Secondo i genitori la scuola è il principale contesto di socializzazione. La ragazza infatti frequenta il primo anno dell’Istituto Agrario. La scelta è legata ad un progetto per la fondazione di una cooperativa al fine di gestire un agriturismo fortemente caldeggiato dal gruppo bellunese dell’AIPD.
L’associazione sta anche seguendo un progetto di l’inserimento dei soggetti portatori della sindrome nel contesto lavorativo. Condizione indispensabile per ottenere questo risultato è l’autonomia. La disponibilità è ristretta a sole cinque o sei persone che abbiano compiuto sedici anni: Monica entrerà probabilmente il prossimo anno.

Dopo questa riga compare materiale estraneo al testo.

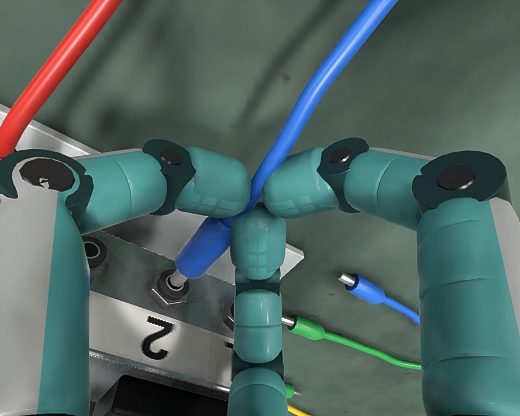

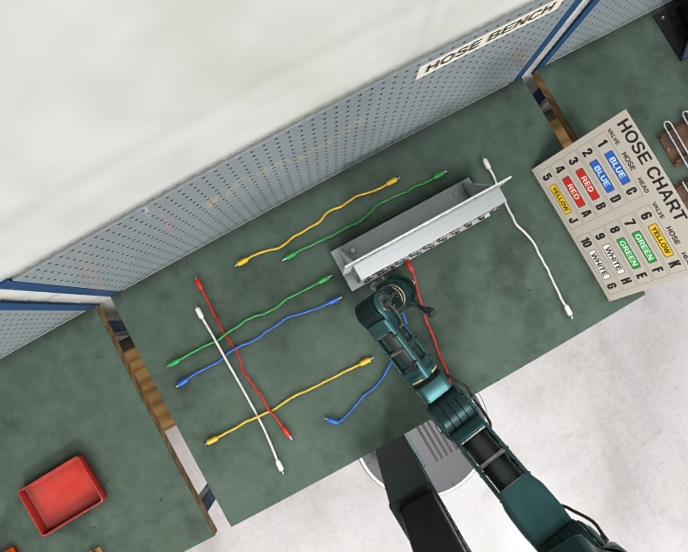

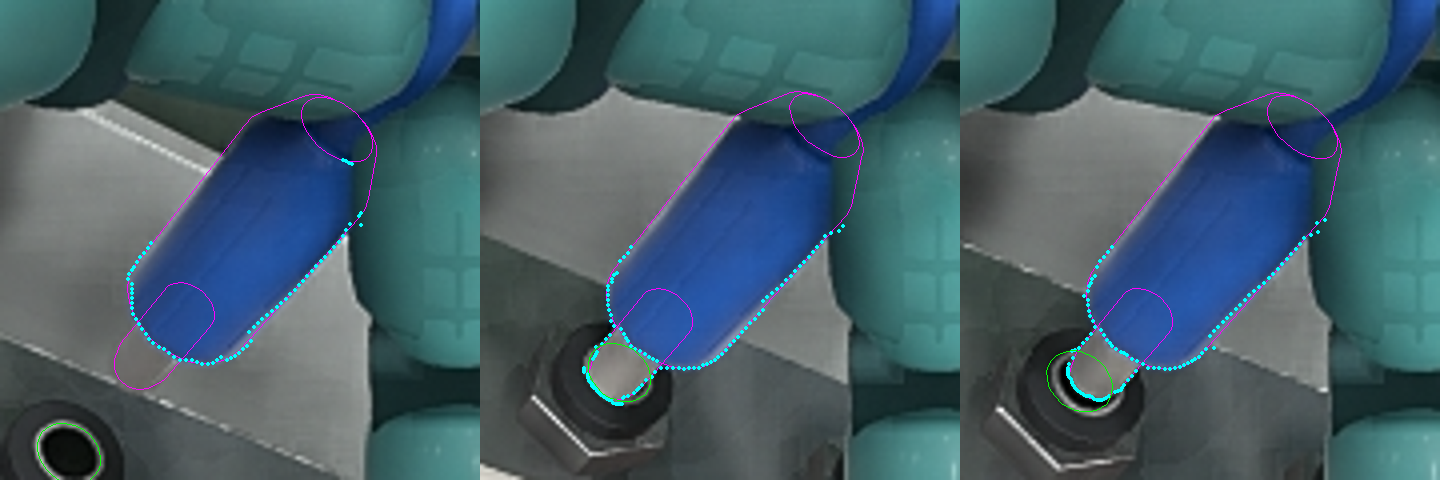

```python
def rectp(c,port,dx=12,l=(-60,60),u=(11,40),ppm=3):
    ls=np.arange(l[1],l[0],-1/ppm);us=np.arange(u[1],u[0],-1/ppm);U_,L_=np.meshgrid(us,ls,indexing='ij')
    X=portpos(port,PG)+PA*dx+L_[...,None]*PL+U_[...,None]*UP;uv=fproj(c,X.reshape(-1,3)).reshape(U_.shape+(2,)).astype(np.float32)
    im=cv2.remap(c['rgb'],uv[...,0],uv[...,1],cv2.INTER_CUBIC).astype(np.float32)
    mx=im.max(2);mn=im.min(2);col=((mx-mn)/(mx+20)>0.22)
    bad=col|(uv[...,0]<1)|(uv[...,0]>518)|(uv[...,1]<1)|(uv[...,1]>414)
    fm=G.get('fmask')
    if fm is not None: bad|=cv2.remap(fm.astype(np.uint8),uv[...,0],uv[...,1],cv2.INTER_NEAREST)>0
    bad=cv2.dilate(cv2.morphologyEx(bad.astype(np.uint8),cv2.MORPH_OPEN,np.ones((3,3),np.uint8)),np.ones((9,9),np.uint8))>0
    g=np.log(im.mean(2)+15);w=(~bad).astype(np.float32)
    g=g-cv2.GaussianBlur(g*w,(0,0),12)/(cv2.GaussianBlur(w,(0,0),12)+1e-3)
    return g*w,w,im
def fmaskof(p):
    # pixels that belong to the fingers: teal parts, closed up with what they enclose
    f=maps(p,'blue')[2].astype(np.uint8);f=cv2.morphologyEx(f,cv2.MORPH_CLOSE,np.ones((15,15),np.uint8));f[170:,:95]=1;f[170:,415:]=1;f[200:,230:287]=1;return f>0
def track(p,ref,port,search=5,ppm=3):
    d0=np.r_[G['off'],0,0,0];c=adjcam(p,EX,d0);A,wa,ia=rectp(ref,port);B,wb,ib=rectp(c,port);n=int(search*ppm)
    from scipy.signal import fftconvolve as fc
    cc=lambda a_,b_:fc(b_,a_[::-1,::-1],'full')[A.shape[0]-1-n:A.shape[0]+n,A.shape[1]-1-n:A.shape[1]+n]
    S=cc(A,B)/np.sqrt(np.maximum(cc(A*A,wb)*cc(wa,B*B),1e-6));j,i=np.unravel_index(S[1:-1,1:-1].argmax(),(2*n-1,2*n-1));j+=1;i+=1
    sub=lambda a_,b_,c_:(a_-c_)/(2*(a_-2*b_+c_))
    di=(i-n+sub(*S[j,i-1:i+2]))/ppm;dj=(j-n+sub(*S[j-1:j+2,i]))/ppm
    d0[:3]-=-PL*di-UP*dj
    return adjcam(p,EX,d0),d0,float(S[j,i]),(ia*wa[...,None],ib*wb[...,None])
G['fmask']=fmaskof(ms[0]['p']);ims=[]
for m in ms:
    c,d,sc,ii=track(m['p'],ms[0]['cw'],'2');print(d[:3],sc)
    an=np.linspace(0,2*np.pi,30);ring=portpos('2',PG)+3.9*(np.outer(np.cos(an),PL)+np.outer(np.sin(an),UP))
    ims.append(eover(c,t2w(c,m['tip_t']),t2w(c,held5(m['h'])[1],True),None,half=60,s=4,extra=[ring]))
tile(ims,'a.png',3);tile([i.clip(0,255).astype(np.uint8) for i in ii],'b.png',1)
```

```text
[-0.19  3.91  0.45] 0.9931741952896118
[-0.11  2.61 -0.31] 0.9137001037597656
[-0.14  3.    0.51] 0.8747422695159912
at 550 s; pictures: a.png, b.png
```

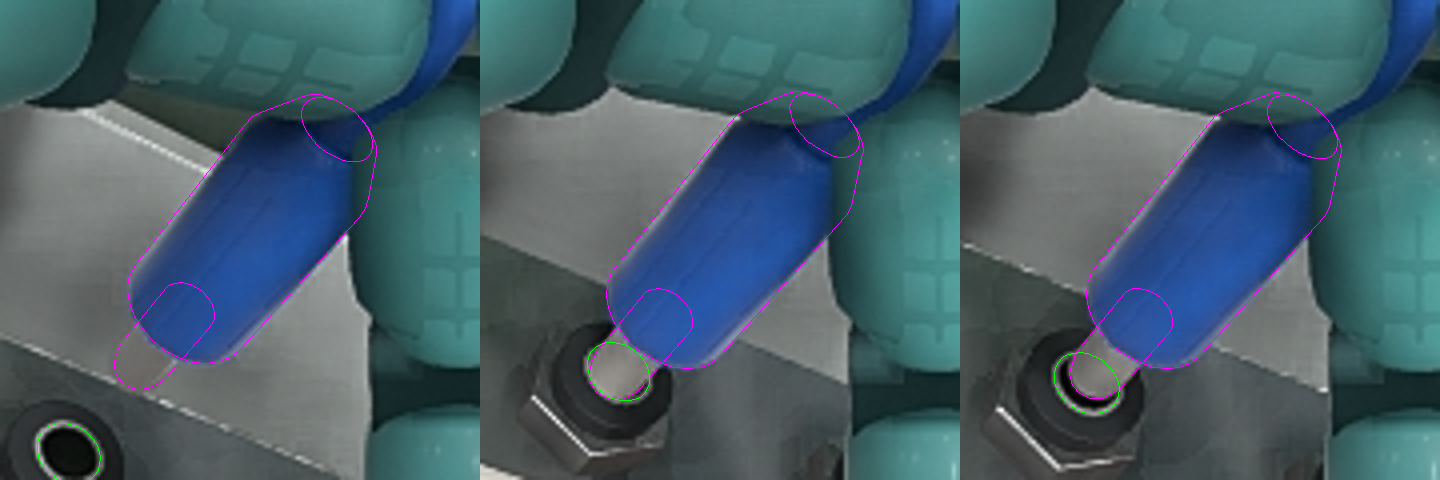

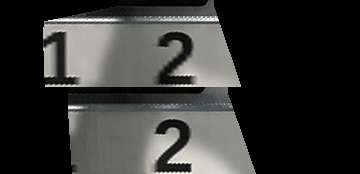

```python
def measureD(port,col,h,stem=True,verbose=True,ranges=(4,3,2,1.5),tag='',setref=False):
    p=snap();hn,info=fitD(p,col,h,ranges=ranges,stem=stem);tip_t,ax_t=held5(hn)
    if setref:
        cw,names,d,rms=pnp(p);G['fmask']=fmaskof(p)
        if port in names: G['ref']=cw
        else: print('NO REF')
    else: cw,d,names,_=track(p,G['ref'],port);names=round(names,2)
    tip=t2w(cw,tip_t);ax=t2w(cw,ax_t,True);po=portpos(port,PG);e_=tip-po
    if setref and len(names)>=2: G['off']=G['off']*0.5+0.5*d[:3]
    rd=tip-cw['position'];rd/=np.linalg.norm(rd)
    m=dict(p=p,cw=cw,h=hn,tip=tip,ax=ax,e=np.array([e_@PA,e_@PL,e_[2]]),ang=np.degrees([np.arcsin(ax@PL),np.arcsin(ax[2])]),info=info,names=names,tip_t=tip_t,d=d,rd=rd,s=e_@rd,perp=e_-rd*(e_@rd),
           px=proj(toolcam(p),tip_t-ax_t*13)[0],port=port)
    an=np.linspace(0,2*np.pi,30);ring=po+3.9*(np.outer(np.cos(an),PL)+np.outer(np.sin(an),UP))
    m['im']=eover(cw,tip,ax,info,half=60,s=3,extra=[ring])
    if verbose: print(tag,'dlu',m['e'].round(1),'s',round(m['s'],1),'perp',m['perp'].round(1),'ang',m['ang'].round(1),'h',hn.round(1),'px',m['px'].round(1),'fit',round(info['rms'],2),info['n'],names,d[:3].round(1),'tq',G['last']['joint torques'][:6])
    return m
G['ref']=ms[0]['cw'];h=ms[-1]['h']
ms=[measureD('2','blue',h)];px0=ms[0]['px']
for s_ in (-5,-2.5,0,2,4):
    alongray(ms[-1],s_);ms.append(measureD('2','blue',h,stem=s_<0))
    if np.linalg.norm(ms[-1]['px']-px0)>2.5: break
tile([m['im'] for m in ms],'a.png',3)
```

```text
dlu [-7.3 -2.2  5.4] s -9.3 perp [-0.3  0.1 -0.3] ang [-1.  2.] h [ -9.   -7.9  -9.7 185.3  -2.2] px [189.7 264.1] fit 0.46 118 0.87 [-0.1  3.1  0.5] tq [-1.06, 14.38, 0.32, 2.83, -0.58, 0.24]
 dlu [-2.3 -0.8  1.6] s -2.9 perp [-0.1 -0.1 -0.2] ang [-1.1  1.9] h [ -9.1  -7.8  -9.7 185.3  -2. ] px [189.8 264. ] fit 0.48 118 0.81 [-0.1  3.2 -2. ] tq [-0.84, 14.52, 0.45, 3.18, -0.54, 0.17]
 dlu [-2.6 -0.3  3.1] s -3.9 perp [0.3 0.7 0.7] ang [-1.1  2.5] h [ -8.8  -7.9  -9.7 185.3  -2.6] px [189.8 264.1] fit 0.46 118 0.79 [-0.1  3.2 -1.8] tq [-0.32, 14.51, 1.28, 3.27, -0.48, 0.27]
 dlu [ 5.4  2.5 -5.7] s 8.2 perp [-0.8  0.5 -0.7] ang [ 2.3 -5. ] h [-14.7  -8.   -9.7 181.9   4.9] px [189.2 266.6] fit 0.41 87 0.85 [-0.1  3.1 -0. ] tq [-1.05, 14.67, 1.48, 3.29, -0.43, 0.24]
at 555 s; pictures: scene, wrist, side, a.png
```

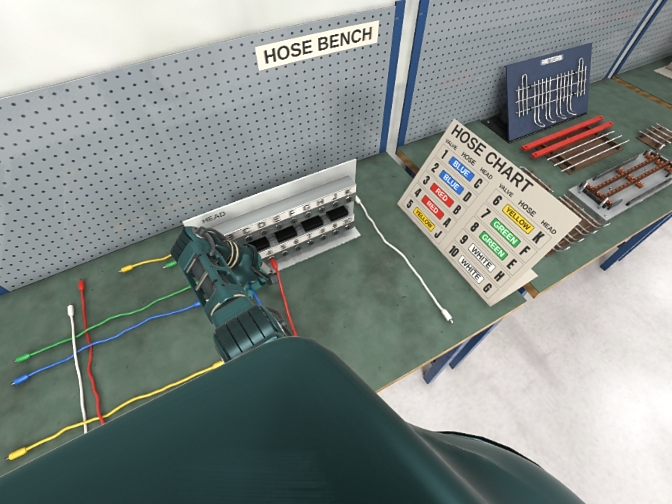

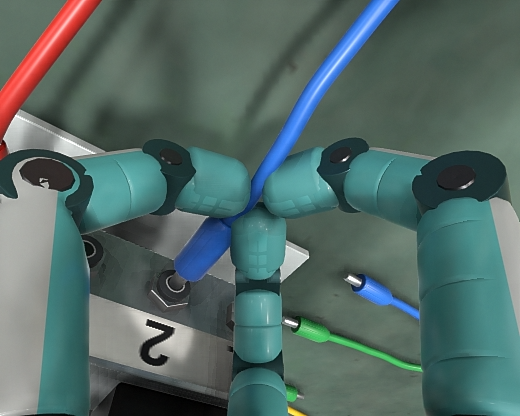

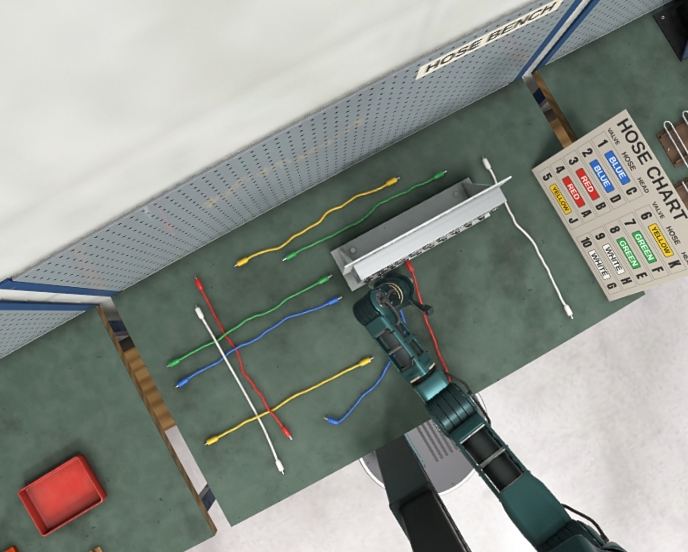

Confrontando le due situazioni, si vede come nel caso di Lara, la famiglia abbia puntato, per la sua integrazione, più sulla comunità del quartiere, la scuola e il gruppo parrocchiale, rispetto a quella di Monica i cui genitori confidano di più in un suo inserimento in un ambito lavorativo che l’avvicini il più possibile ad una vita normale. Non esprimiamo alcun giudizio di valore sulle due strategie adottate dal contesto, genitori, scuola e autorità per aiutare Lara e Monica a superare il loro handicap: probabilmente ogni caso fa testo solo per se stesso.